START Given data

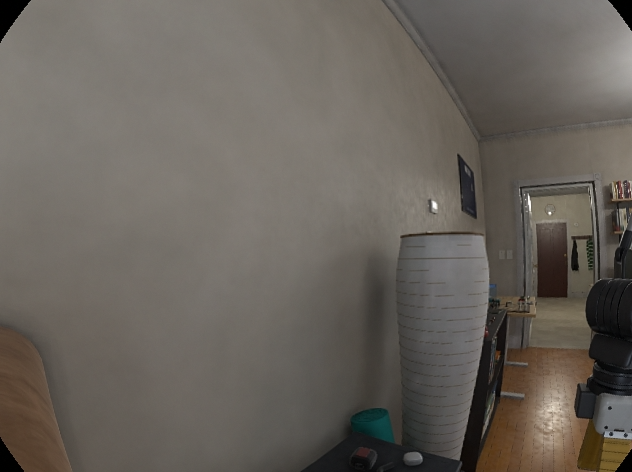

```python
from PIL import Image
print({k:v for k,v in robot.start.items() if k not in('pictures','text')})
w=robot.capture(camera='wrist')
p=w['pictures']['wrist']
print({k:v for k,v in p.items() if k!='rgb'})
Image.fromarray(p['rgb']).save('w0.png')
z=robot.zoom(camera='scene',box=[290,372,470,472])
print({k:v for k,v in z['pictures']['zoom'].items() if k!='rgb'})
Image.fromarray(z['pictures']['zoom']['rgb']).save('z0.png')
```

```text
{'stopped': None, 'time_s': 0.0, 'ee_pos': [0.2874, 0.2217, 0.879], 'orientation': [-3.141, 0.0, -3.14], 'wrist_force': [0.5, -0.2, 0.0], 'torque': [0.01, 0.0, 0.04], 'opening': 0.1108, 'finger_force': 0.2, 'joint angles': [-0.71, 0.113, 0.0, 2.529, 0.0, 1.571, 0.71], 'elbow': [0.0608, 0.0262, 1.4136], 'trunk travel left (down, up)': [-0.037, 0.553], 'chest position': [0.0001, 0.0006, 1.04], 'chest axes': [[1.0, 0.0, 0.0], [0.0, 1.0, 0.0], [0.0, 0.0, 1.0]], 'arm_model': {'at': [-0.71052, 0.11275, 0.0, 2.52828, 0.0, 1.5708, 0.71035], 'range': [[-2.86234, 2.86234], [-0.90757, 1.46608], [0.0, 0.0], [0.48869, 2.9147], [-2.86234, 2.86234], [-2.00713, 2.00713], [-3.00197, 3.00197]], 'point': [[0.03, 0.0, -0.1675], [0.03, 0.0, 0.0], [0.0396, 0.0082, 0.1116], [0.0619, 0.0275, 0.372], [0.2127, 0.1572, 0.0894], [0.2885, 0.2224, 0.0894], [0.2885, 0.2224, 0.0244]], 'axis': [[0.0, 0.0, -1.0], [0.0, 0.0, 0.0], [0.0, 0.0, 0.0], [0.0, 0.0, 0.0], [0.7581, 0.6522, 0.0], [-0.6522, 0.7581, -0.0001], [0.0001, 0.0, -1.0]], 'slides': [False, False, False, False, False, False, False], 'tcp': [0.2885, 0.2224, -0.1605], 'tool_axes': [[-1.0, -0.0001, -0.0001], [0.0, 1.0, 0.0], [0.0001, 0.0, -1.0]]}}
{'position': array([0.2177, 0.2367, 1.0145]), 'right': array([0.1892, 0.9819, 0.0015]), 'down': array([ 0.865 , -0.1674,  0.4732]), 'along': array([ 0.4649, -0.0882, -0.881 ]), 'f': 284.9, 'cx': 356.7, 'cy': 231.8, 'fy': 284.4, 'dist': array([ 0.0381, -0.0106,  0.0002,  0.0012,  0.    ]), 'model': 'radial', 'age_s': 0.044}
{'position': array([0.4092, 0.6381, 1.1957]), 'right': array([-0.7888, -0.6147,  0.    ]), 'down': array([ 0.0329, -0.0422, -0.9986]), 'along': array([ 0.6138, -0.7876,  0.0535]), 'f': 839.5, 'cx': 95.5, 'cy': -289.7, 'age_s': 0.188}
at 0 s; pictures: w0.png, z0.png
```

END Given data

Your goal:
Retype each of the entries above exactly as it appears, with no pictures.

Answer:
```python
from PIL import Image
print({k:v for k,v in robot.start.items() if k not in('pictures','text')})
w=robot.capture(camera='wrist')
p=w['pictures']['wrist']
print({k:v for k,v in p.items() if k!='rgb'})
Image.fromarray(p['rgb']).save('w0.png')
z=robot.zoom(camera='scene',box=[290,372,470,472])
print({k:v for k,v in z['pictures']['zoom'].items() if k!='rgb'})
Image.fromarray(z['pictures']['zoom']['rgb']).save('z0.png')
```

```text
{'stopped': None, 'time_s': 0.0, 'ee_pos': [0.2874, 0.2217, 0.879], 'orientation': [-3.141, 0.0, -3.14], 'wrist_force': [0.5, -0.2, 0.0], 'torque': [0.01, 0.0, 0.04], 'opening': 0.1108, 'finger_force': 0.2, 'joint angles': [-0.71, 0.113, 0.0, 2.529, 0.0, 1.571, 0.71], 'elbow': [0.0608, 0.0262, 1.4136], 'trunk travel left (down, up)': [-0.037, 0.553], 'chest position': [0.0001, 0.0006, 1.04], 'chest axes': [[1.0, 0.0, 0.0], [0.0, 1.0, 0.0], [0.0, 0.0, 1.0]], 'arm_model': {'at': [-0.71052, 0.11275, 0.0, 2.52828, 0.0, 1.5708, 0.71035], 'range': [[-2.86234, 2.86234], [-0.90757, 1.46608], [0.0, 0.0], [0.48869, 2.9147], [-2.86234, 2.86234], [-2.00713, 2.00713], [-3.00197, 3.00197]], 'point': [[0.03, 0.0, -0.1675], [0.03, 0.0, 0.0], [0.0396, 0.0082, 0.1116], [0.0619, 0.0275, 0.372], [0.2127, 0.1572, 0.0894], [0.2885, 0.2224, 0.0894], [0.2885, 0.2224, 0.0244]], 'axis': [[0.0, 0.0, -1.0], [0.0, 0.0, 0.0], [0.0, 0.0, 0.0], [0.0, 0.0, 0.0], [0.7581, 0.6522, 0.0], [-0.6522, 0.7581, -0.0001], [0.0001, 0.0, -1.0]], 'slides': [False, False, False, False, False, False, False], 'tcp': [0.2885, 0.2224, -0.1605], 'tool_axes': [[-1.0, -0.0001, -0.0001], [0.0, 1.0, 0.0], [0.0001, 0.0, -1.0]]}}
{'position': array([0.2177, 0.2367, 1.0145]), 'right': array([0.1892, 0.9819, 0.0015]), 'down': array([ 0.865 , -0.1674,  0.4732]), 'along': array([ 0.4649, -0.0882, -0.881 ]), 'f': 284.9, 'cx': 356.7, 'cy': 231.8, 'fy': 284.4, 'dist': array([ 0.0381, -0.0106,  0.0002,  0.0012,  0.    ]), 'model': 'radial', 'age_s': 0.044}
{'position': array([0.4092, 0.6381, 1.1957]), 'right': array([-0.7888, -0.6147,  0.    ]), 'down': array([ 0.0329, -0.0422, -0.9986]), 'along': array([ 0.6138, -0.7876,  0.0535]), 'f': 839.5, 'cx': 95.5, 'cy': -289.7, 'age_s': 0.188}
at 0 s; pictures: w0.png, z0.png
```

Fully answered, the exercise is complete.